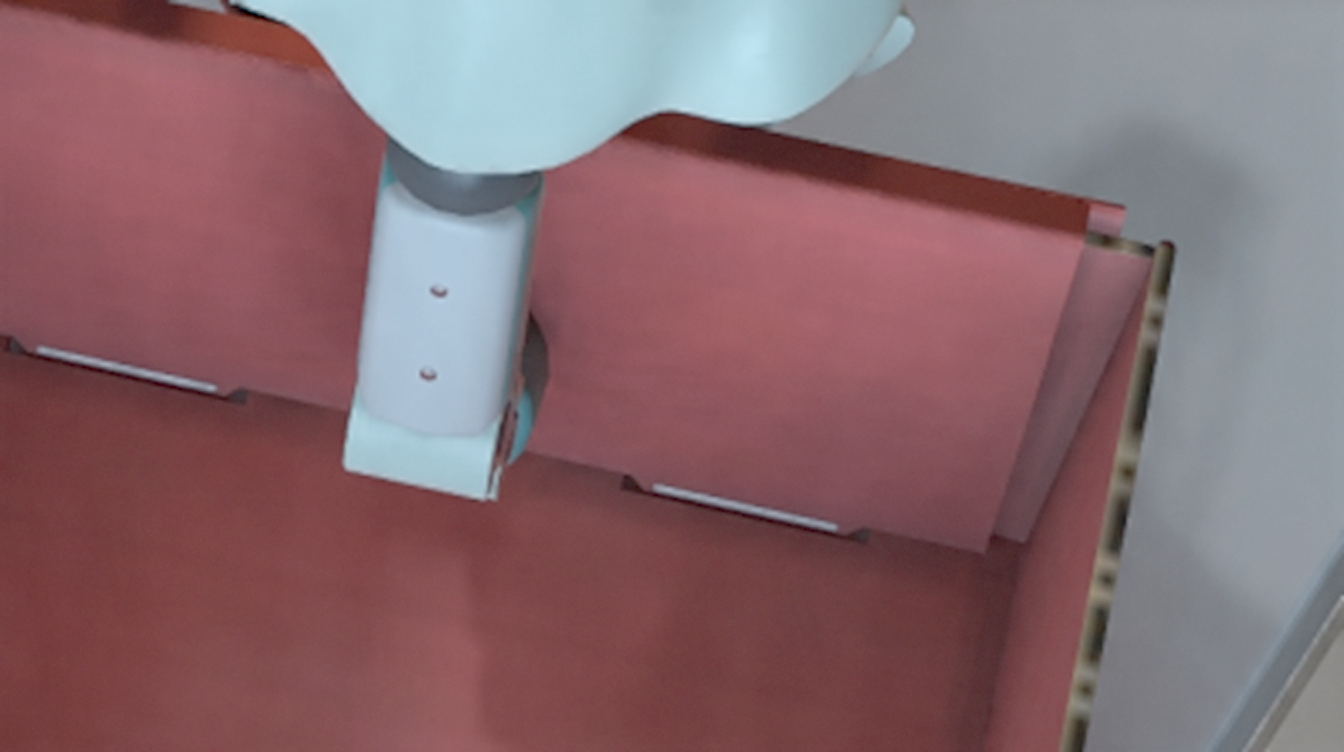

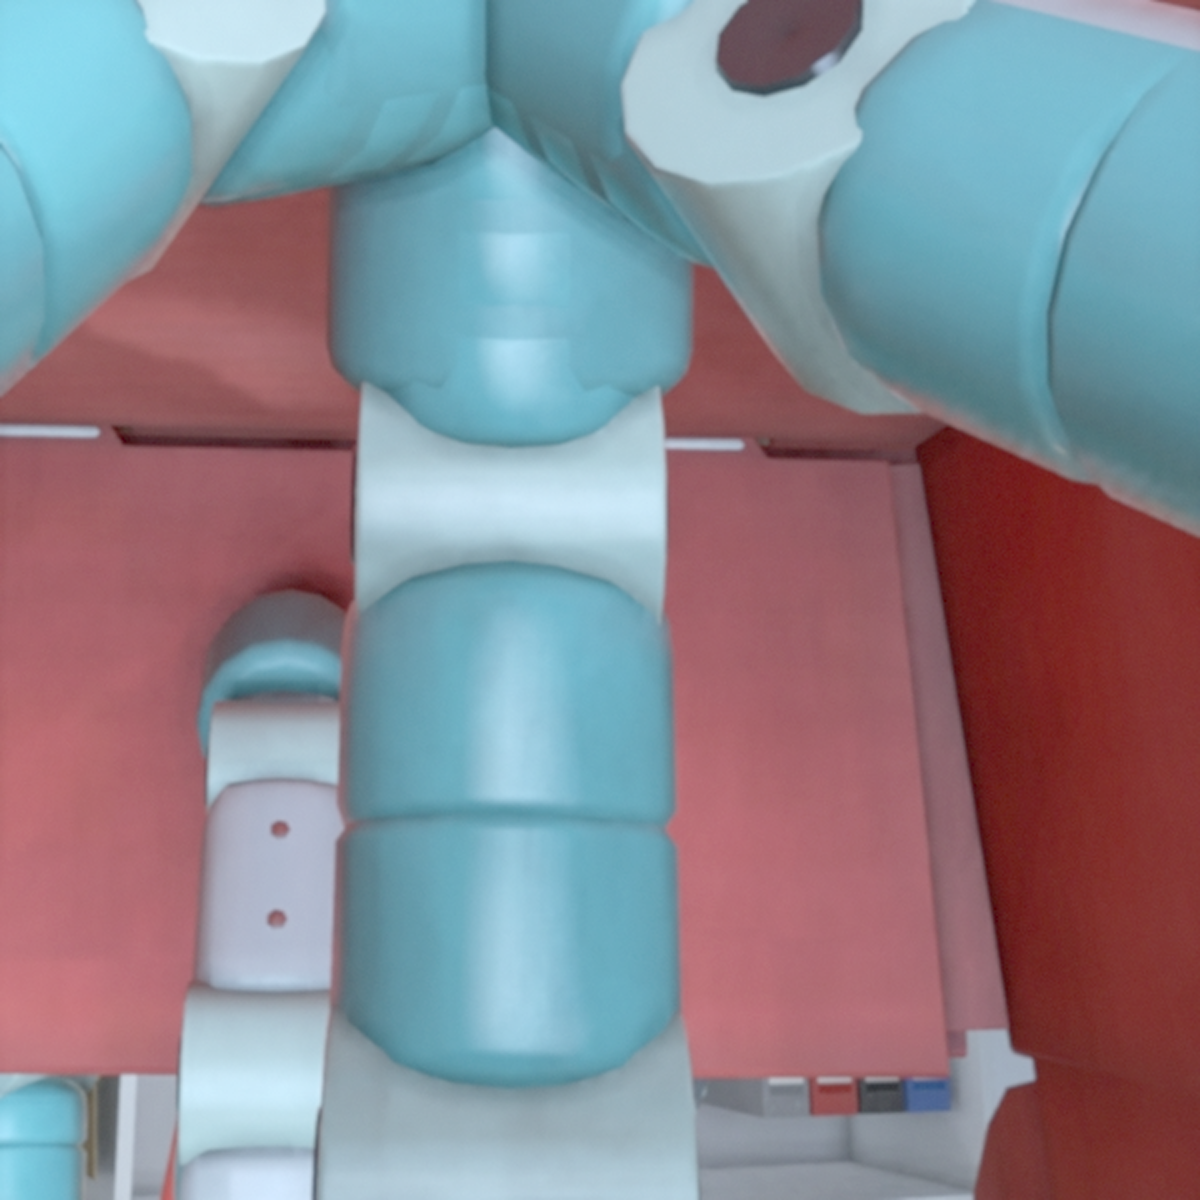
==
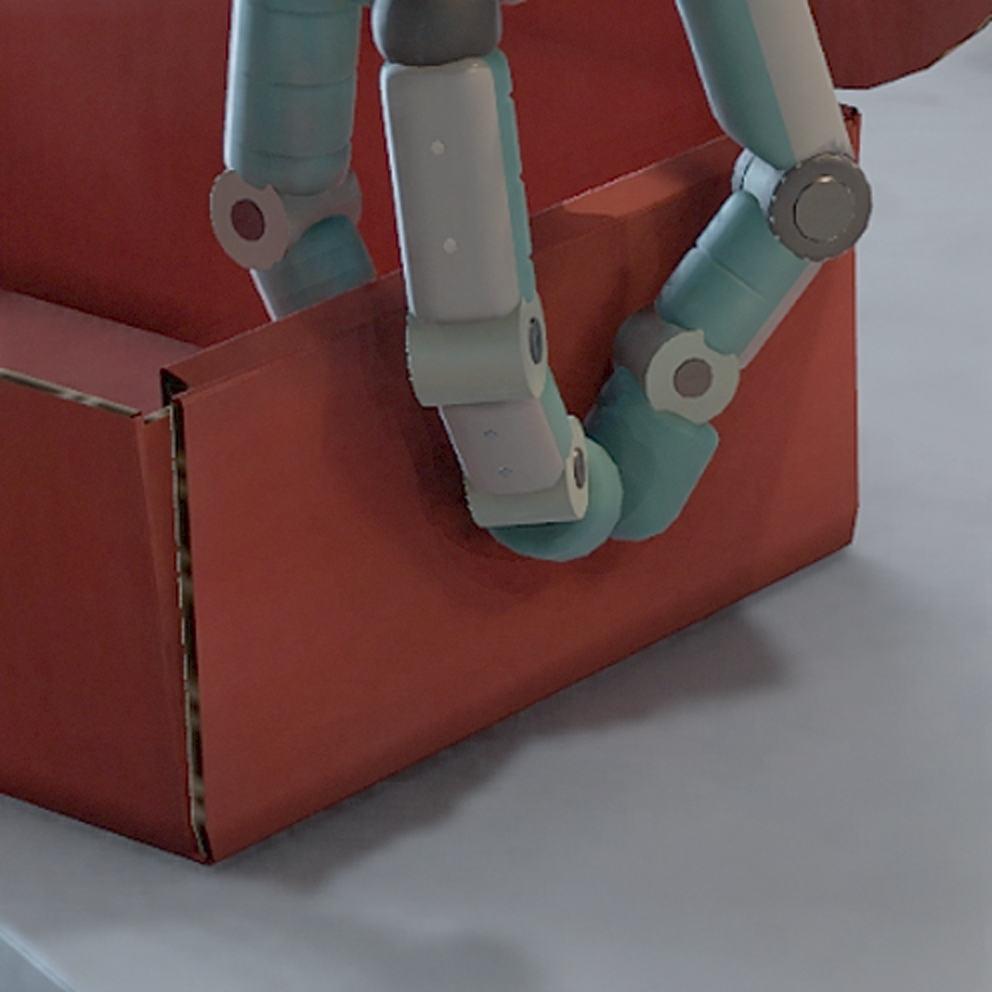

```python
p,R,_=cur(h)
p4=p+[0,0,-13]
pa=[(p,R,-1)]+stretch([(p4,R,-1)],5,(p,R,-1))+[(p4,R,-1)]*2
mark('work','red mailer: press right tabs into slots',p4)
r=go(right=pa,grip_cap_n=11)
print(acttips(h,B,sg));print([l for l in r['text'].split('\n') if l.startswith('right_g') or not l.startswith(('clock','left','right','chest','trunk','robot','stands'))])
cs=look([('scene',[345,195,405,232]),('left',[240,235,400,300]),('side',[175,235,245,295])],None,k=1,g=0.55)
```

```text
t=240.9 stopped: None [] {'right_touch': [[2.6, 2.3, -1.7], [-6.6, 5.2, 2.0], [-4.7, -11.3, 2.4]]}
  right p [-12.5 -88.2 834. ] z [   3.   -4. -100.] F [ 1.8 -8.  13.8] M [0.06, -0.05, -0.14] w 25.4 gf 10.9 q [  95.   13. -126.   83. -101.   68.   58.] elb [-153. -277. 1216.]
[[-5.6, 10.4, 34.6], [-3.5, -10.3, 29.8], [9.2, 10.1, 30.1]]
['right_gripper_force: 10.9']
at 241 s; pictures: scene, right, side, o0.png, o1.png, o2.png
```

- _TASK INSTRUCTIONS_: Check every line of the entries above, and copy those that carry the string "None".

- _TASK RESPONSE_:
cs=look([('scene',[345,195,405,232]),('left',[240,235,400,300]),('side',[175,235,245,295])],None,k=1,g=0.55)
t=240.9 stopped: None [] {'right_touch': [[2.6, 2.3, -1.7], [-6.6, 5.2, 2.0], [-4.7, -11.3, 2.4]]}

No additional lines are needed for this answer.